Steintrager’s argument draws on an impressive range of source material, from Horace, Juvenal, and Ovid, through the Renaissance, to Bloch and Krafft-Ebing, into the twentieth century, to near-contemporary sources. But the majority of the work is dedicated to a detailed reading of eighteenth-century French libertine fiction, from the early “novels of seduction” to the late works of “la foutromanie [fuckomania].” The usual suspects are all here: Crébillon, Duclos, d’Argens, Mirabeau, and so on. And Sade. Of course Sade. Steintrager also shows mastery of a library of lesser-known texts. The book traverses this terrain and develops its argument in a series of interrelated thematic studies, covering the literature on sexual postures, beginning from ancient sources until figures such as Bloch; architecture and spaces of libertinage, including petites maisons (apartments kept by aristocrats for libertine activities), convents, brothels, and harems; sodomy; the clitoris and its social function; the orgasm, particularly the female orgasm, faked and otherwise; and aesthetics, particularly the aesthetics of race. The developing list of what pleasure is shown to be autonomous from becomes impressive: religion, morality, politics, beauty, intimacy, nature, and philosophy.

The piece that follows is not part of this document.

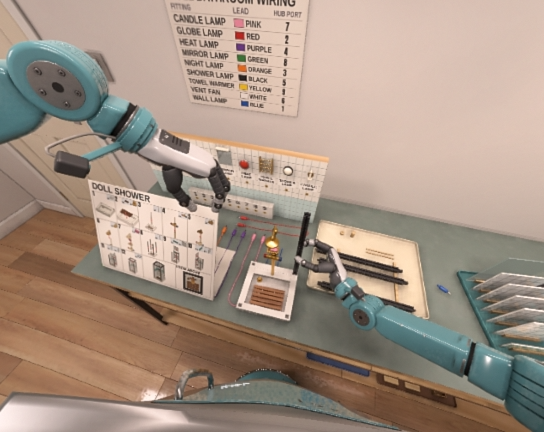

Much of the lifting to carry this argument is achieved through the trope of pleasure progressively freed from teleological paradigms, ideas of proper function, and the supposedly “true” end of sex: reproduction. This [End Page 318] trope appears relatively often in the book, most obviously in relation to sodomy but also in the “discovery” of the clitoris and in the female orgasm. Steintrager similarly emphasizes pleasure’s autonomy from morality and, less obviously, from philosophy insofar as they are governed by teleological rationality. Pleasure emerges as an end in itself.

For the most part Steintrager shows pleasure’s autonomy to be...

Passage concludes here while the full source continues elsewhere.